In theory, Nigeria has many attributes that could transform the country into one of Africa’s most exciting success stories. A large population, a well-educated and highly entrepreneurial workforce, improving democratic fundamentals, and a generally diversified economy (at least on paper).
As a result, Nigeria ranks highly in FSG’s recent Resilience to External Shocks Index, a ranking that scores African economies by their resilience to weathering external shocks such as a deep slowdown in China, extreme currency volatility, and low commodity prices. In theory, with the right economic policies and leadership Nigeria could navigate through the current low-oil price environment with manageable disruptions.
However, my recent visit to Nigeria revealed that the country stands at a critical turning point. While on the ground I spoke to various local and international business leaders and across the board, most people I talked to seem worried.

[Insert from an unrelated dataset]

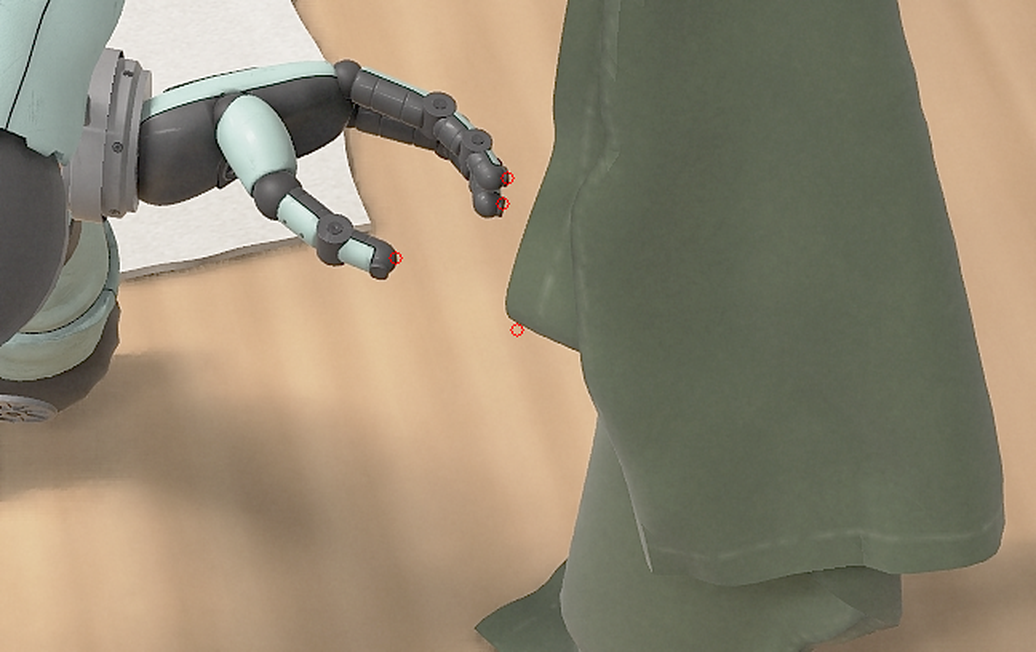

Businesses are facing real challenges and are forced to cut costs. Numerous empty billboards line the streets of Lagos as advertising budgets have come under scrutiny. Many companies experience difficulties importing goods critical for local production due to dramatic restrictions and foreign exchange shortages. But the biggest concern business leaders voice is not the low price of oil, but the lack of a clear policy direction coming from the new government that addresses the current economic environment.
To get a better understanding of the government’s plans first-hand, I visited Abuja to talk to policy makers. While I was able to speak to a handful of representatives at the Central Bank, the new government seems unusually reluctant to share information. This confirmed the impression that local business leaders previously expressed to me. Without a doubt, the new government still seems to be in a wait-and-see mode when it comes to determining and communicating strategies that go beyond the fight against corruption, which is a clear government priority.
The Central Bank seems firm in its decision not to devalue the Naira as they do not see the direct benefit for the general Nigerian population. To avoid forex pressures, they believe Nigerians should stop buying expensive imported products and shift instead to purchasing locally produced essential items. In a way, the government hopes that the low oil price will force the economy to rapidly diversify away from oil. However, the Central Bank seems reluctant to accept that this will be accompanied by a painful process for local companies and for all Nigerians, and neglects to recognize that with abysmal access to power, industrialization will take a very long time.
Nigeria’s new government has to take action now. The business community demands a clear message and transparent policy-making. If the government lays out economic policies aimed at navigating Nigeria through the current economic slowdown, investor confidence will improve. Fundamentally, investors will be reminded that doing business in Nigeria is about the long-term opportunity – but only if politicians don’t derail it in the short-term. In the meantime, it’s up to multinationals to wait and see.